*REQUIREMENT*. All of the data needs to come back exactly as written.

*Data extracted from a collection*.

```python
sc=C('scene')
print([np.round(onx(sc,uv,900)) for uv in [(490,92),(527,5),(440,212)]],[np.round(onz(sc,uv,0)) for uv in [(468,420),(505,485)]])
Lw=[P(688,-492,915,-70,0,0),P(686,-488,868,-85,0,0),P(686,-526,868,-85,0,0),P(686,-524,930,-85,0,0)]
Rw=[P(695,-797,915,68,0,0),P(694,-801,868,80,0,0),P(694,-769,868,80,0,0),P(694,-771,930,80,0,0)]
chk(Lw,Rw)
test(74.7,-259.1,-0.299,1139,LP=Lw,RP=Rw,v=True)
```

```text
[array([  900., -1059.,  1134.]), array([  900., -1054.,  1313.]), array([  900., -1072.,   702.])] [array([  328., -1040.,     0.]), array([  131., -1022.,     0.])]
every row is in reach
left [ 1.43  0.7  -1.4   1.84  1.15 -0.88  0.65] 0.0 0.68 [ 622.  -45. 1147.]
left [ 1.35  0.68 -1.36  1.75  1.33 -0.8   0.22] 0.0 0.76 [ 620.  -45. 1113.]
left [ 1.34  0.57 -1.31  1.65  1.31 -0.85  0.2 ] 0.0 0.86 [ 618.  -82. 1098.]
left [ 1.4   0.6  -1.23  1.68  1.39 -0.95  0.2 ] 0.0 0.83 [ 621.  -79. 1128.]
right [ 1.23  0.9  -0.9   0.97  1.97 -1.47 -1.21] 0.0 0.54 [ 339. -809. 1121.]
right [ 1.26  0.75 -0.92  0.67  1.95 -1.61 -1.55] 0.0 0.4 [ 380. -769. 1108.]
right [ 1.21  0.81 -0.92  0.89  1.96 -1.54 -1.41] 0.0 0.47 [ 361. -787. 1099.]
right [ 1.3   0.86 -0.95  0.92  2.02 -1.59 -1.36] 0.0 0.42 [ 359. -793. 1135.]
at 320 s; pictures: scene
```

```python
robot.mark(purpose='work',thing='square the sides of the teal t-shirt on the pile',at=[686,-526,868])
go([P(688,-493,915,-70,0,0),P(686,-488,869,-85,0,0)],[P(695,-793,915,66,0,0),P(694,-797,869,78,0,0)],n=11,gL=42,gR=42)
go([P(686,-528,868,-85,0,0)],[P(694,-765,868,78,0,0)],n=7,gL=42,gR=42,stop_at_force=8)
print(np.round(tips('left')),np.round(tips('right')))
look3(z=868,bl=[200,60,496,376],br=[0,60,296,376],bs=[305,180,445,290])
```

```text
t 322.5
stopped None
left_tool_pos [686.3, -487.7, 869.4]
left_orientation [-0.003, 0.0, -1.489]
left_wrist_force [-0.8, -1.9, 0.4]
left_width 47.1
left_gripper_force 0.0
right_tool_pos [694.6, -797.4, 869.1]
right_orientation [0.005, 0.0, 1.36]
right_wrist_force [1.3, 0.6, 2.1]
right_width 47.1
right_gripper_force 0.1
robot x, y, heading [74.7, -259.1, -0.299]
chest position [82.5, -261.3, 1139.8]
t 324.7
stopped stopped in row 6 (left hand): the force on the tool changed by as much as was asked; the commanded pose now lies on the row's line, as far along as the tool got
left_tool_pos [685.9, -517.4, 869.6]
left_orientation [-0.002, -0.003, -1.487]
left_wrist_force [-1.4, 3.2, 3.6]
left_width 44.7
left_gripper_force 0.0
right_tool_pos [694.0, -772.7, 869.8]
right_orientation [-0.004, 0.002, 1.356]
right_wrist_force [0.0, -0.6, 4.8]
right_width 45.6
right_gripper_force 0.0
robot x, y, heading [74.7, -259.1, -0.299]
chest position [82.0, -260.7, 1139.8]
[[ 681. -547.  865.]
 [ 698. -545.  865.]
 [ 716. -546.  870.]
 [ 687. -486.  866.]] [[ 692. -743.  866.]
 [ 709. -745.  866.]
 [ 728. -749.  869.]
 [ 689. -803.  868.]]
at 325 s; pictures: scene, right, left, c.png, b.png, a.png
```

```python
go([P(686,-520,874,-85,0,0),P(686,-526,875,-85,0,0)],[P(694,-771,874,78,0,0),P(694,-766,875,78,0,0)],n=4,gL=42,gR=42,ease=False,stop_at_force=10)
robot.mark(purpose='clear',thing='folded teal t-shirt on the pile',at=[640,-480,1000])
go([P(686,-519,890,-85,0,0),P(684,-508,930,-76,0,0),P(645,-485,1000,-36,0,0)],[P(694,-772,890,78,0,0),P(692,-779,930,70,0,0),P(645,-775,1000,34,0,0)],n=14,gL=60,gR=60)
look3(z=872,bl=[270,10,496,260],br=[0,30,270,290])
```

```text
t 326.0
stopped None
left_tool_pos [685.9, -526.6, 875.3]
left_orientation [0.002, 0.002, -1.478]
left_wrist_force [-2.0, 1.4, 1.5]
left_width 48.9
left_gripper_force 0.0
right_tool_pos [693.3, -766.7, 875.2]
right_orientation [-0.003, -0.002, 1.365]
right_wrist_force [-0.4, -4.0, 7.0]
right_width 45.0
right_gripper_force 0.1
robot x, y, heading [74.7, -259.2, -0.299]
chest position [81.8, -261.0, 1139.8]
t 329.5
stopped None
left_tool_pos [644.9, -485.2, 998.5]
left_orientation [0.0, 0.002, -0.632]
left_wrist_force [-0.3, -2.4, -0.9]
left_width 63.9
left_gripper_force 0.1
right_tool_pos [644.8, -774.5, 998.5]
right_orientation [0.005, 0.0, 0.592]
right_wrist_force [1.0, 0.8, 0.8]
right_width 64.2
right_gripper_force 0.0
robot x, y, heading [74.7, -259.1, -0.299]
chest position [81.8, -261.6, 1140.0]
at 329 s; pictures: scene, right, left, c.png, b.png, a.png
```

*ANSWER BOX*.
```python
sc=C('scene')
print([np.round(onx(sc,uv,900)) for uv in [(490,92),(527,5),(440,212)]],[np.round(onz(sc,uv,0)) for uv in [(468,420),(505,485)]])
Lw=[P(688,-492,915,-70,0,0),P(686,-488,868,-85,0,0),P(686,-526,868,-85,0,0),P(686,-524,930,-85,0,0)]
Rw=[P(695,-797,915,68,0,0),P(694,-801,868,80,0,0),P(694,-769,868,80,0,0),P(694,-771,930,80,0,0)]
chk(Lw,Rw)
test(74.7,-259.1,-0.299,1139,LP=Lw,RP=Rw,v=True)
```

```text
[array([  900., -1059.,  1134.]), array([  900., -1054.,  1313.]), array([  900., -1072.,   702.])] [array([  328., -1040.,     0.]), array([  131., -1022.,     0.])]
every row is in reach
left [ 1.43  0.7  -1.4   1.84  1.15 -0.88  0.65] 0.0 0.68 [ 622.  -45. 1147.]
left [ 1.35  0.68 -1.36  1.75  1.33 -0.8   0.22] 0.0 0.76 [ 620.  -45. 1113.]
left [ 1.34  0.57 -1.31  1.65  1.31 -0.85  0.2 ] 0.0 0.86 [ 618.  -82. 1098.]
left [ 1.4   0.6  -1.23  1.68  1.39 -0.95  0.2 ] 0.0 0.83 [ 621.  -79. 1128.]
right [ 1.23  0.9  -0.9   0.97  1.97 -1.47 -1.21] 0.0 0.54 [ 339. -809. 1121.]
right [ 1.26  0.75 -0.92  0.67  1.95 -1.61 -1.55] 0.0 0.4 [ 380. -769. 1108.]
right [ 1.21  0.81 -0.92  0.89  1.96 -1.54 -1.41] 0.0 0.47 [ 361. -787. 1099.]
right [ 1.3   0.86 -0.95  0.92  2.02 -1.59 -1.36] 0.0 0.42 [ 359. -793. 1135.]
at 320 s; pictures: scene
```

```python
robot.mark(purpose='work',thing='square the sides of the teal t-shirt on the pile',at=[686,-526,868])
go([P(688,-493,915,-70,0,0),P(686,-488,869,-85,0,0)],[P(695,-793,915,66,0,0),P(694,-797,869,78,0,0)],n=11,gL=42,gR=42)
go([P(686,-528,868,-85,0,0)],[P(694,-765,868,78,0,0)],n=7,gL=42,gR=42,stop_at_force=8)
print(np.round(tips('left')),np.round(tips('right')))
look3(z=868,bl=[200,60,496,376],br=[0,60,296,376],bs=[305,180,445,290])
```

```text
t 322.5
stopped None
left_tool_pos [686.3, -487.7, 869.4]
left_orientation [-0.003, 0.0, -1.489]
left_wrist_force [-0.8, -1.9, 0.4]
left_width 47.1
left_gripper_force 0.0
right_tool_pos [694.6, -797.4, 869.1]
right_orientation [0.005, 0.0, 1.36]
right_wrist_force [1.3, 0.6, 2.1]
right_width 47.1
right_gripper_force 0.1
robot x, y, heading [74.7, -259.1, -0.299]
chest position [82.5, -261.3, 1139.8]
t 324.7
stopped stopped in row 6 (left hand): the force on the tool changed by as much as was asked; the commanded pose now lies on the row's line, as far along as the tool got
left_tool_pos [685.9, -517.4, 869.6]
left_orientation [-0.002, -0.003, -1.487]
left_wrist_force [-1.4, 3.2, 3.6]
left_width 44.7
left_gripper_force 0.0
right_tool_pos [694.0, -772.7, 869.8]
right_orientation [-0.004, 0.002, 1.356]
right_wrist_force [0.0, -0.6, 4.8]
right_width 45.6
right_gripper_force 0.0
robot x, y, heading [74.7, -259.1, -0.299]
chest position [82.0, -260.7, 1139.8]
[[ 681. -547.  865.]
 [ 698. -545.  865.]
 [ 716. -546.  870.]
 [ 687. -486.  866.]] [[ 692. -743.  866.]
 [ 709. -745.  866.]
 [ 728. -749.  869.]
 [ 689. -803.  868.]]
at 325 s; pictures: scene, right, left, c.png, b.png, a.png
```

```python
go([P(686,-520,874,-85,0,0),P(686,-526,875,-85,0,0)],[P(694,-771,874,78,0,0),P(694,-766,875,78,0,0)],n=4,gL=42,gR=42,ease=False,stop_at_force=10)
robot.mark(purpose='clear',thing='folded teal t-shirt on the pile',at=[640,-480,1000])
go([P(686,-519,890,-85,0,0),P(684,-508,930,-76,0,0),P(645,-485,1000,-36,0,0)],[P(694,-772,890,78,0,0),P(692,-779,930,70,0,0),P(645,-775,1000,34,0,0)],n=14,gL=60,gR=60)
look3(z=872,bl=[270,10,496,260],br=[0,30,270,290])
```

```text
t 326.0
stopped None
left_tool_pos [685.9, -526.6, 875.3]
left_orientation [0.002, 0.002, -1.478]
left_wrist_force [-2.0, 1.4, 1.5]
left_width 48.9
left_gripper_force 0.0
right_tool_pos [693.3, -766.7, 875.2]
right_orientation [-0.003, -0.002, 1.365]
right_wrist_force [-0.4, -4.0, 7.0]
right_width 45.0
right_gripper_force 0.1
robot x, y, heading [74.7, -259.2, -0.299]
chest position [81.8, -261.0, 1139.8]
t 329.5
stopped None
left_tool_pos [644.9, -485.2, 998.5]
left_orientation [0.0, 0.002, -0.632]
left_wrist_force [-0.3, -2.4, -0.9]
left_width 63.9
left_gripper_force 0.1
right_tool_pos [644.8, -774.5, 998.5]
right_orientation [0.005, 0.0, 0.592]
right_wrist_force [1.0, 0.8, 0.8]
right_width 64.2
right_gripper_force 0.0
robot x, y, heading [74.7, -259.1, -0.299]
chest position [81.8, -261.6, 1140.0]
at 329 s; pictures: scene, right, left, c.png, b.png, a.png
```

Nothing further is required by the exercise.